Только ради памяти автора тех строк я приведу его сочинение целиком, потому что это того стоит. Я был ошеломлен. С первой строчки. Описание трогало мощью, даром, которыми дымились строки… Но я не знал автора, выхватив абзац. Неизвестно какой персонаж спрашивал:

«— Молитву Девы?! — полувопросительно, полуутвердительно спросил он (персонаж воспоминаний. — Д. М.) и взял первый аккорд.

Понеслись звуки этой игранной-переигранной мелодии, которую так любят играть институтки и старые девы, которую улица и шарманка обездушили и лишили всей ее прелести. Но в этих звуках давно знакомой и переставшей уже трогать нас мелодии здесь, под пальцами старика-тапера, что-то заискрилось новое. Какая-то неуловимая нотка прорезала низкие густые аккорды. Нотка, в которой почудилась нам и тоска — наша собственная, вот-вот ожившая тоска, и чьи-то слезы — не те, давно слышанные в этой мелодии слезы, — а новые, идущие сверху, с небес.
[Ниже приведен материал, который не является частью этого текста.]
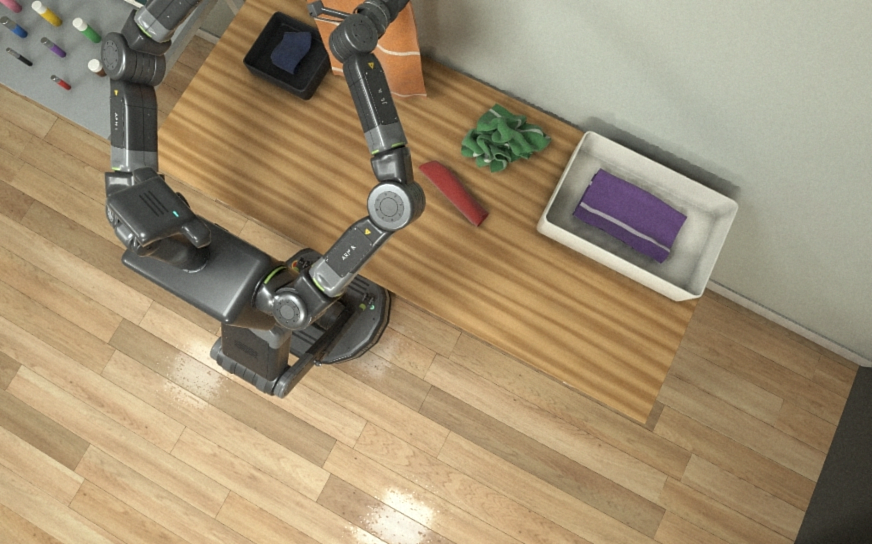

Кто-то большой и сильный плакал о ком-то, кому и тяжко, и страшно, и выхода нет».

Чувствуете? Я тут же захотел узнать, кто это написал. Автором значился Гольдберг. Я сначала подумал, что он музыкант, но потом энциклопедия и википедия это опровергли. Исаак Григорьевич Гольдберг был писателем, евреем, эсером, начавшим писать и стрелять до революции, оставшийся строить новую жизнь в России (видимо, привязка к языку сделала свое дело) и за это расстрелянный в 1938 году. Жил он в Иркутске, и кажется, там и умер. Самое главное, не я один испытывал восторг, его рассказами зачитывался молодой Александр Фадеев.

Я снова сел играть «Молитву Девы»… Эта мелодия, написанная полькой, мечтавшей о замужестве… Была в ней некая грусть. Грусть, задуманная не исполнительницей, но создателем, положенная им в основу жизни наравне с любовью и радостью, до всего того мрака, который он доверил пережить спустя миллиарды лет маленькой польской девочке по имени Текла.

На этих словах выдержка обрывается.